In an interview with PBS NewsHour, Nezhukumatathil discussed her lifelong fascination with earth science and the outdoors, and in a conversation with the Brooklyn Rail, she described her interest in "how the natural world can teach us about our own emotions and relationships."

== Critical reception ==
Publishers Weekly praised the book's connected feeling, writing that Nezhukumatathil "weaves meditations on parenting and family-making among her lavishly rendered evocations of flora and fauna" and that "her voice is consistent in its awe."

Library Journal recommended it "for all poetry readers, especially those interested in ecopoetry," stating that Nezhukumatathil "writes with a romantic sensibility about a world saturated with a deep sense of loss."

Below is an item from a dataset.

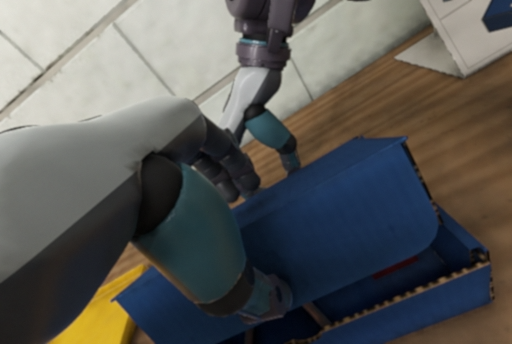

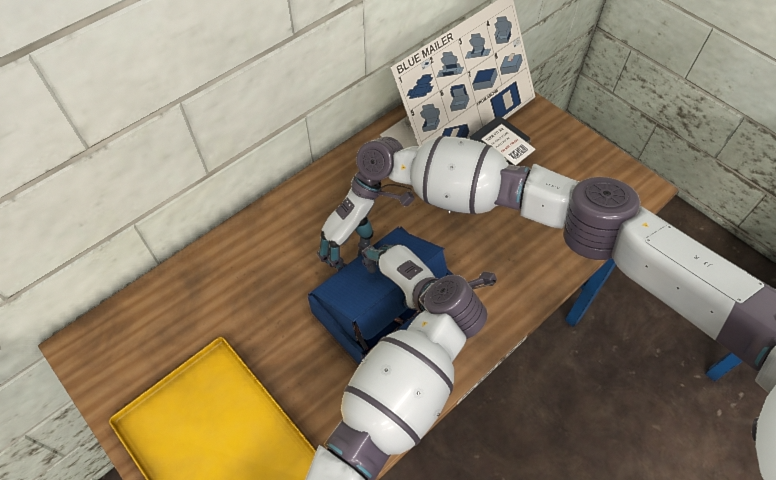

The Rumpus called it "[Nezhukumatathil's] strongest, most confident writing yet," "much more than a love letter to the ocean," and "a celebration of nature and of life itself."

The Georgia Review called it both a love letter to and a warning about ecological interdependence, praising how Nezhukumatathil "upends conventional notions of both what power looks like and what safety means."

Ploughshares called it important both for its poetics but also its interrogation of the natural world's precarity.

Poetry Northwest praised the collection as "Nezhukumatathil's...best yet," highlighting "her mastery of sensory detail, prowess at synthesizing memories with insight, and her observations and impressive knowledge of the natural world."

Poemeleon praised its "confident, clear voice" and "exquisite" self-portraiture poems.